“Dating for 3 years is a good relationship, we get along well and he likes me a lot. However, I am never satisfied with the love he gives me, I always want more, in fact I need more and I don't know what else to do so that my boyfriend gives me more love, affection and attention. Would you like tips to be more loved.? Reader, SP.
Imagine the scene, a woman tears her heart out and gives it to her boyfriend, and from that moment on he is responsible for pumping his heart and making it work, so he will have to guess his needs without respite and rest. The same situation happens when we put our happiness in the hands of others and we need each other to make us happy. It's not fair to each other to carry so much responsibility, besides, no one in this world knows more about our pains and needs than ourselves. A very simple example that I see constantly in the office are women who create expectations? Fanciful? in relation to her boyfriend (desire for surprise gifts, flowers, romanticism). The result is a woman who fantasizes too much and will always be frustrated. We have to admit that he has no crystal ball to know which bag out of the 5,000 in store you would like, so imagine knowing how best to take care of your heart. In addition, he already has his own life to take care of.

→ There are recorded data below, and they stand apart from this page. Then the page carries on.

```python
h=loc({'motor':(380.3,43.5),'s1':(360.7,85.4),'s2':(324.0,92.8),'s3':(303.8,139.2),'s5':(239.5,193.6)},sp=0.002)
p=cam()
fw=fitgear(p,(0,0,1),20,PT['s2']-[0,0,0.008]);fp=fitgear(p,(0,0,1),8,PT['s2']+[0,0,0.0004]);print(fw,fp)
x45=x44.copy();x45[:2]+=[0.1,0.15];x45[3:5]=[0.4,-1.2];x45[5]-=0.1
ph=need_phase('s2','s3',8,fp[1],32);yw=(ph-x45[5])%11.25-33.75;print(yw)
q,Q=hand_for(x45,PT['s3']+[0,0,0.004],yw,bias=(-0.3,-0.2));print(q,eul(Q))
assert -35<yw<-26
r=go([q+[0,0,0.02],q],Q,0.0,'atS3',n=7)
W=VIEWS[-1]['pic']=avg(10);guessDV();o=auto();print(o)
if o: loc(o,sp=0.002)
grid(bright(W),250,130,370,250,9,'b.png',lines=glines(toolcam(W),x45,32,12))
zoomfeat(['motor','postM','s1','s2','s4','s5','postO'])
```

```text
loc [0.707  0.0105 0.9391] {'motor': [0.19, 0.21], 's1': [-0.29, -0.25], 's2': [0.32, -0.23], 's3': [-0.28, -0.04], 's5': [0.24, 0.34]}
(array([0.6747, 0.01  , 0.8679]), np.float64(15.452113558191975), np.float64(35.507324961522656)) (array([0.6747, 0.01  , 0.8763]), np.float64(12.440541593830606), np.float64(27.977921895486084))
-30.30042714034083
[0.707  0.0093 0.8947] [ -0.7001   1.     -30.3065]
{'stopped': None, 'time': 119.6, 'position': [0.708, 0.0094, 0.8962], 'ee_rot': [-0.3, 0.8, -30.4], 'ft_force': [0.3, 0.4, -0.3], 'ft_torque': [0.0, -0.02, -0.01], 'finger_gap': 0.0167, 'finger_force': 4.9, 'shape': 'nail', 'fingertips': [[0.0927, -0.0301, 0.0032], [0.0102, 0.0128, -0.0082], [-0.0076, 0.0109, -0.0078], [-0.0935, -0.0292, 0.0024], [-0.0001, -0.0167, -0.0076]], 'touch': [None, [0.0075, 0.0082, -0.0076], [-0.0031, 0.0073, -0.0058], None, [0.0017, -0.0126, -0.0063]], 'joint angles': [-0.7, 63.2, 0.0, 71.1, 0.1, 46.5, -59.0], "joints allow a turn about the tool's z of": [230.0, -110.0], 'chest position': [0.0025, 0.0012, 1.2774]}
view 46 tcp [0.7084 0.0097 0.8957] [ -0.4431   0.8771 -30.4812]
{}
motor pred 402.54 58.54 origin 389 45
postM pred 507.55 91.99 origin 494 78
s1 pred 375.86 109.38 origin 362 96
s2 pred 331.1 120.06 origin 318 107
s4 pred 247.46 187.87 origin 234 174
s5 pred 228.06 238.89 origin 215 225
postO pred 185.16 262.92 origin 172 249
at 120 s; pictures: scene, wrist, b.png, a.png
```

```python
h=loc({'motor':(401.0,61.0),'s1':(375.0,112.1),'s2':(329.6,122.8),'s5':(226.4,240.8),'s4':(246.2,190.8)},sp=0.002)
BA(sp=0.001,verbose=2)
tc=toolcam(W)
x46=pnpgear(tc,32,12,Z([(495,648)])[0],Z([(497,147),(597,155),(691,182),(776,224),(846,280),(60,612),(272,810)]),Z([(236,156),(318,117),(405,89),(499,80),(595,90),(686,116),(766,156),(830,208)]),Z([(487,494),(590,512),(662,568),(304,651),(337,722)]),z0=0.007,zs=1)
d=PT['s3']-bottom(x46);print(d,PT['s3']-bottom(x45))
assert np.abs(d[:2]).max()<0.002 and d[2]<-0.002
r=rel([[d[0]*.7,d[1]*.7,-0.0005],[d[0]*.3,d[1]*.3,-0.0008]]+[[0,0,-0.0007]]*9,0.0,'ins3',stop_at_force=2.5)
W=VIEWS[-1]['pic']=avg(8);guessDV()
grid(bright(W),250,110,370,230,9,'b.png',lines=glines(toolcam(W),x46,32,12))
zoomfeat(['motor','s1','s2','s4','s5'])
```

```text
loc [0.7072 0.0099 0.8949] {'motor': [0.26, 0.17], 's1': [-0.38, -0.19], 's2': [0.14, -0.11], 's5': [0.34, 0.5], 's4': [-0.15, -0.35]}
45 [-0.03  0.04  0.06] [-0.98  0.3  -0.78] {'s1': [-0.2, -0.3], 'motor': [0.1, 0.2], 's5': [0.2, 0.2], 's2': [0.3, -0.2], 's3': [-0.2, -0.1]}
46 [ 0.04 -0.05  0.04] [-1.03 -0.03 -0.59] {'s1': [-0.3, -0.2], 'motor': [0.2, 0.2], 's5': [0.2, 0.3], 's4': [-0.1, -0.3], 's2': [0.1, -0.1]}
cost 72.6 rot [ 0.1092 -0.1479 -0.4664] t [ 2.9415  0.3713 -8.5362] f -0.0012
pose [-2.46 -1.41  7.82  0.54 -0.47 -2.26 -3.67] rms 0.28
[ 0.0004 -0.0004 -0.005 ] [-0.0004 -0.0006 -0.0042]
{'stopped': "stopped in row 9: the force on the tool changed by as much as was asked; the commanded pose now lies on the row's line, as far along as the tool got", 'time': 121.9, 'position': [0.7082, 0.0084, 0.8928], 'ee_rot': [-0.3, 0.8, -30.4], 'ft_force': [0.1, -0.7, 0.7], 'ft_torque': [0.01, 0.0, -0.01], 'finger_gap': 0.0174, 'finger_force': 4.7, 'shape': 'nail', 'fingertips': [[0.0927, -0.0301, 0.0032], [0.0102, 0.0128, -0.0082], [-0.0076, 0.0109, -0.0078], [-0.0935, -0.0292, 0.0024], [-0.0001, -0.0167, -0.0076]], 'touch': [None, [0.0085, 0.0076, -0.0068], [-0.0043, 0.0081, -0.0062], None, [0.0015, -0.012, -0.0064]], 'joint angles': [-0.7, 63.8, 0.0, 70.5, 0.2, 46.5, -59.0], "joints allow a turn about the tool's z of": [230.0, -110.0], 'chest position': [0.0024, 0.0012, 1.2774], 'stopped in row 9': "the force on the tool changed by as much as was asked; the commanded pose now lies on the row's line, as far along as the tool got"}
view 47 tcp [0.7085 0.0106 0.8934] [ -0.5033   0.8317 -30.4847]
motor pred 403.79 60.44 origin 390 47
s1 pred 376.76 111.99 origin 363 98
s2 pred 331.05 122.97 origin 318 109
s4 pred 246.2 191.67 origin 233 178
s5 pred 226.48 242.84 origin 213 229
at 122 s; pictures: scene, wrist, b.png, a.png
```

The woman who gives her heart to her mate creates a emotional dependence, that is if he leaves the heart will not be pumped and she will die. So that this does not happen the fear of loss becomes more constant. Charges and jealousy will come on the scene in desperate measure of saving the relationship and especially "the heart".
In response to the reader's email, I must say that there are no magic tips or formulas for other people to love us and give us more attention, because as has been said, each one has their own life and care. Interestingly, the need for more love resembles a drug addict who is always in need of more. or a binge eating where hunger is constant.
In the case of emotional dependence the love It is never enough, and the only way to heal is to increase self-love and diminish the need for love from others. It is not easy, it is a long and sometimes painful work, but the result is independence, demonstrated in simple gestures. Let me give you an example: A dependent woman will always put the other woman first and gifts are often bought (please not to be missed). Last week, I heard an emotional report from a patient who, after three years in a difficult relationship, went to the mall for the first time and bought her an imported perfume. It sounds simple, unimportant, but anyone who suffers from addiction knows very well what I am talking about. By the way, I get a lot of emails from readers looking for help. Most are women with low (or not even) self-esteem who are subjected to bad relationships. It saddens me to say that many of these women live with violence (verbal / physical) and unfortunately cannot end the relationship. There is no point in having laws that protect women who suffer from maltreatment if she does not have the strength to report her partner, mainly because for many the fear of being alone and the fear of abandonment is greater than the physical pain of violence.
So again I repeat what I have been saying in all my texts: we need to love each other, and not a little love, it needs to be at least enough to know what is good for us or what is not nice. We cannot beg for love by accepting any kind of show of affection as the ideal kind of relationship. Love each other!
How To Make Your Partner Feel More Loved (November 2019).